Katsanos Spyridon, Saranteas Theodosis, Mavrogenis Andreas F
Department of Emergency Medicine and Cardiology, National and Kapodistrian University of Athens, 11527 Athens, Greece.
Second Department of Anesthesiology, National and Kapodistrian University of Athens, 11527 Athens, Greece.
SICOT J. 2021;7:E2. doi: 10.1051/sicotj/2021051. Epub 2021 Nov 5.
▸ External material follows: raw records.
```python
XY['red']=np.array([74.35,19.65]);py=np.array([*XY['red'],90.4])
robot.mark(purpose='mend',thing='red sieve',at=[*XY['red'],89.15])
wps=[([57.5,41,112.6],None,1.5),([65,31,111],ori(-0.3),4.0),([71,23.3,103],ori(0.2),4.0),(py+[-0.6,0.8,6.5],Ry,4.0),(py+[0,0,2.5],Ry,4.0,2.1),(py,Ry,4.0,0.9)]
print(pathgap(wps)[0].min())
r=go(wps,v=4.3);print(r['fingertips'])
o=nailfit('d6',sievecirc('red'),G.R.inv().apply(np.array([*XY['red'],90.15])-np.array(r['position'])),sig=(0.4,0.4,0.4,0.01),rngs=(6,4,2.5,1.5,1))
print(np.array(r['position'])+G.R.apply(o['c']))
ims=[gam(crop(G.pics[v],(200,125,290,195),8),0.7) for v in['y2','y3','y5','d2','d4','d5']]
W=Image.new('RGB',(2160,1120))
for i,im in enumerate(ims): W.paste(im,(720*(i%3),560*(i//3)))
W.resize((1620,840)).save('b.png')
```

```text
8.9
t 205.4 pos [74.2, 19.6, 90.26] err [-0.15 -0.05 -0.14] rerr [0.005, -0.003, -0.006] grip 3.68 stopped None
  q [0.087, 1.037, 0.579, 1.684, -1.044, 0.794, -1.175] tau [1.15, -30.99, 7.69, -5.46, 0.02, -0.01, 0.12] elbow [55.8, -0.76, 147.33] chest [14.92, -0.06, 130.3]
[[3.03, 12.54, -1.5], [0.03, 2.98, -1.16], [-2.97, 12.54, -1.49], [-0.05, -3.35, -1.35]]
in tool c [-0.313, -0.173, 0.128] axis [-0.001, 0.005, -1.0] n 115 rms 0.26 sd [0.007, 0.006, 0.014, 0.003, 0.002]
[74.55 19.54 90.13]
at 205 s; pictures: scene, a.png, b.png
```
Orthopaedic patients undergoing emergency orthopaedic surgery should be referred for cardiac evaluation only when they are symptomatic or when a specific cardiac intervention is expected to reduce the surgical risk. A preoperative delay of 24-48 h of emergency orthopaedic operations has been associated with increased mortality and poor functional status of the patients. Research in the preoperative setting is almost exclusively retrospective because randomized studies are difficult to be performed and pose serious ethical concerns. Moreover, inevitably, guidelines have a low level of evidence and do not always provide a straightforward framework for the preoperative care of the patients. This editorial revisits the most common clinical cardiology dilemmas for emergency orthopaedic surgery to explore controversies of current recommendations and elaborate on the role of echocardiography in the perioperative period in emergency orthopaedic surgery.
接受急诊骨科手术的骨科患者,只有在出现症状或预期特定心脏干预措施可降低手术风险时,才应转诊进行心脏评估。急诊骨科手术术前延迟24 - 48小时与患者死亡率增加及功能状态不佳有关。术前研究几乎完全是回顾性的,因为随机研究难以进行且存在严重的伦理问题。此外,不可避免地,指南的证据水平较低,并不总是为患者的术前护理提供直接的框架。这篇社论重新审视了急诊骨科手术中最常见的临床心脏病学困境,以探讨当前建议的争议,并阐述超声心动图在急诊骨科手术围手术期的作用。